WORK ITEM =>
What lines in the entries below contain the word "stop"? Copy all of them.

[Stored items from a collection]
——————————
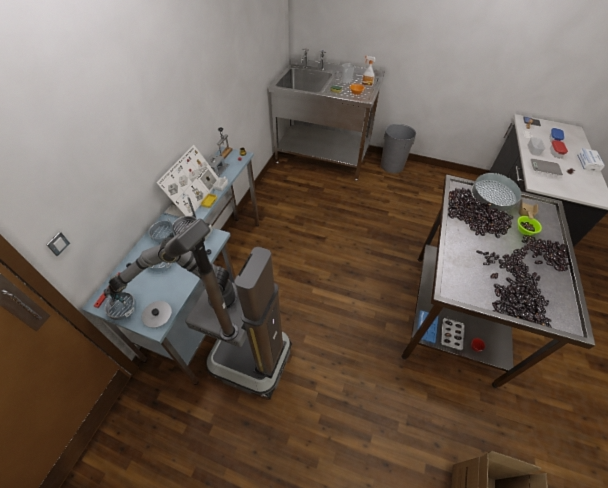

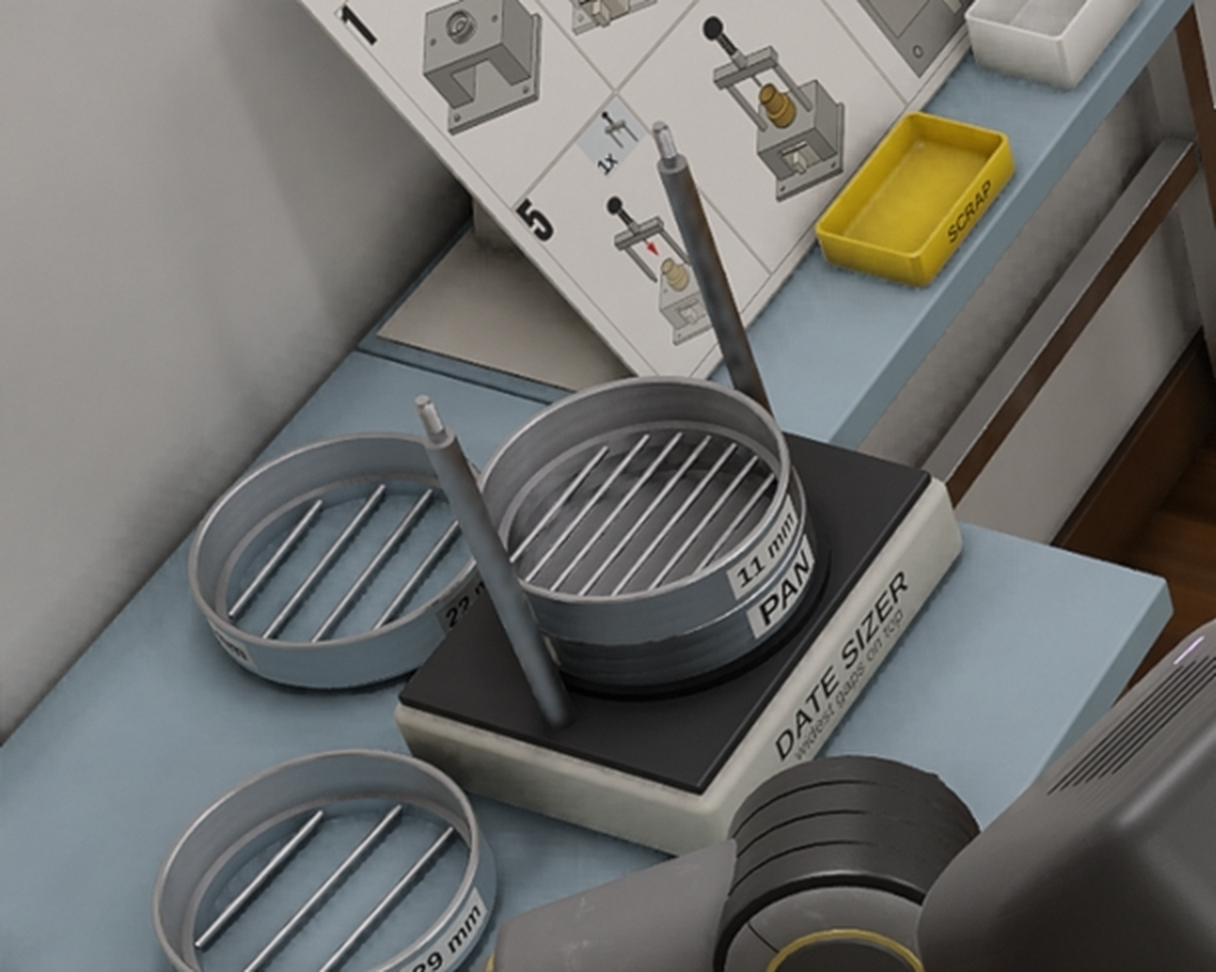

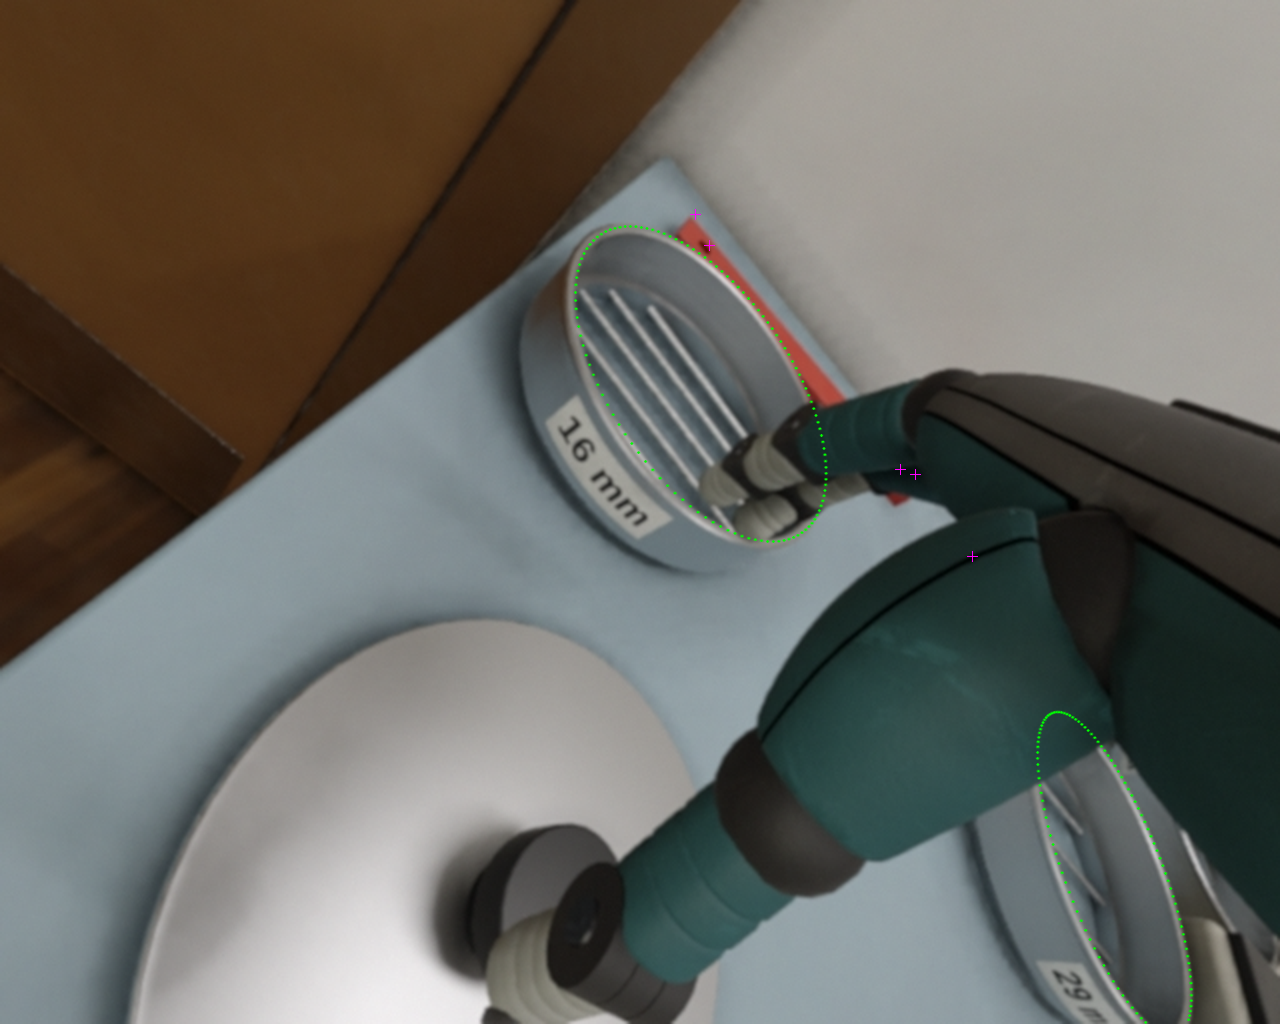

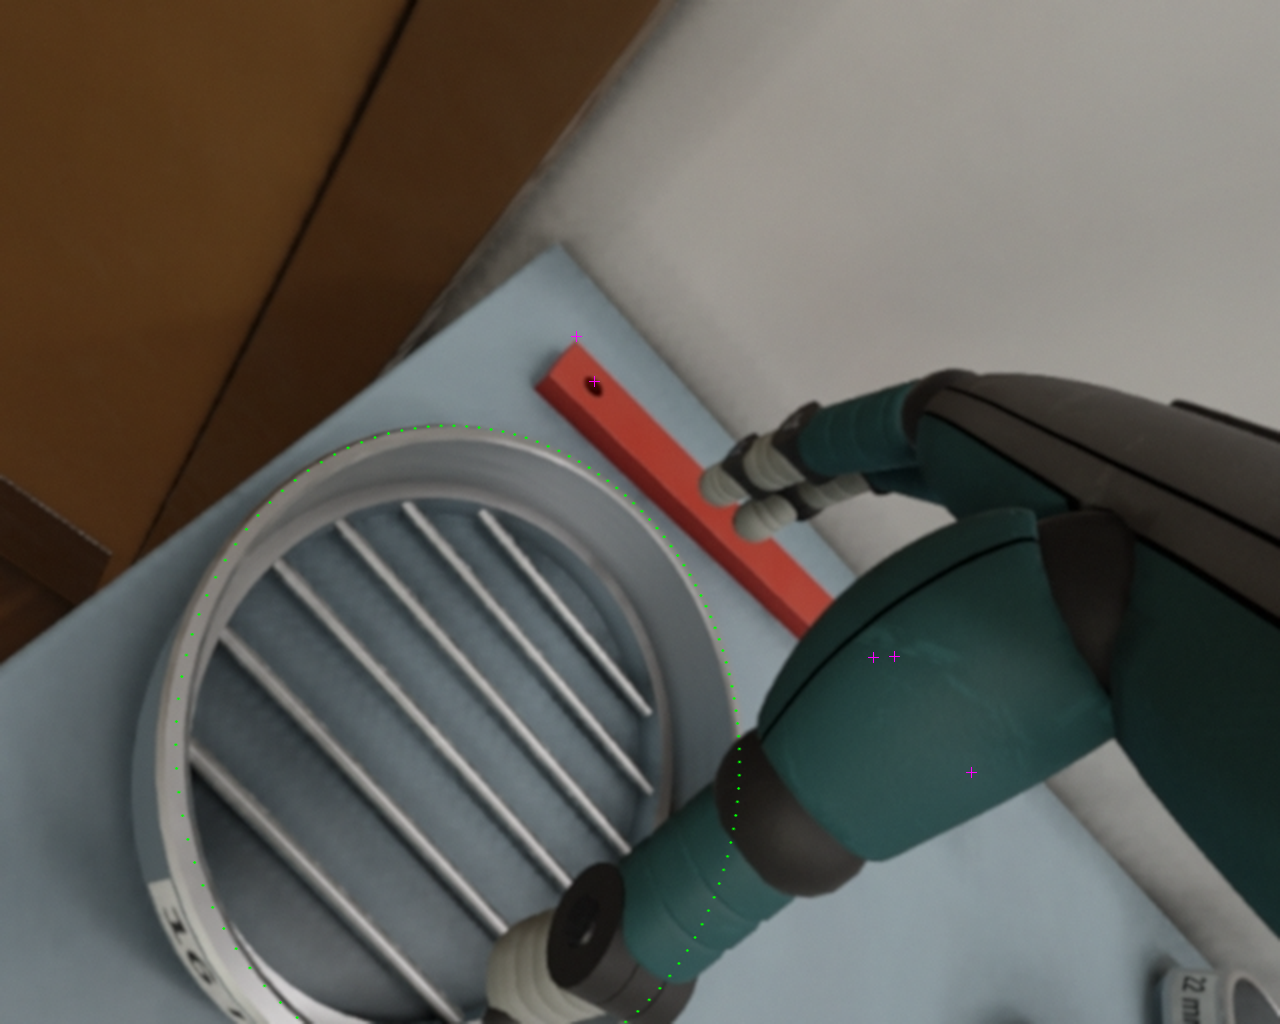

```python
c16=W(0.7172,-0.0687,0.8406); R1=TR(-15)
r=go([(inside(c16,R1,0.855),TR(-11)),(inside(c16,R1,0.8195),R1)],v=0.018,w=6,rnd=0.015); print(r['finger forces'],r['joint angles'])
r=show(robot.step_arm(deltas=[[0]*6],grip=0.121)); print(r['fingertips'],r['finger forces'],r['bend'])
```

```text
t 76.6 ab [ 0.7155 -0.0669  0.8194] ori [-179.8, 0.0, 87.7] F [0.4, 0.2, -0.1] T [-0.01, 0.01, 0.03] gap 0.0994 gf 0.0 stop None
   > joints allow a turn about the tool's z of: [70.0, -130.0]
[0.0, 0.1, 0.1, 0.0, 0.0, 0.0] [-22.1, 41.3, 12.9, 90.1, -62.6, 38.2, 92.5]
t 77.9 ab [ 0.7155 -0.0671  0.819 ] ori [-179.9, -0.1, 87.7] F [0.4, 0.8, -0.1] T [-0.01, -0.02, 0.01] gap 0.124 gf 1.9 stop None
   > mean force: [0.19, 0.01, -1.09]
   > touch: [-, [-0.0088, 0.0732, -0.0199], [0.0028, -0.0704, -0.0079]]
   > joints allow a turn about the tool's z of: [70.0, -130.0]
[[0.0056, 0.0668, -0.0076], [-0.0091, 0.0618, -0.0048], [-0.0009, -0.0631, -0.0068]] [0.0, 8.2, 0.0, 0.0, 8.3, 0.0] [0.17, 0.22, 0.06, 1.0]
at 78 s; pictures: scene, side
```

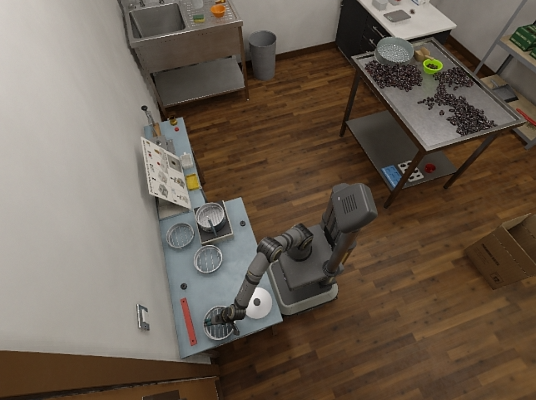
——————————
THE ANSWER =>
t 76.6 ab [ 0.7155 -0.0669  0.8194] ori [-179.8, 0.0, 87.7] F [0.4, 0.2, -0.1] T [-0.01, 0.01, 0.03] gap 0.0994 gf 0.0 stop None
t 77.9 ab [ 0.7155 -0.0671  0.819 ] ori [-179.9, -0.1, 87.7] F [0.4, 0.8, -0.1] T [-0.01, -0.02, 0.01] gap 0.124 gf 1.9 stop None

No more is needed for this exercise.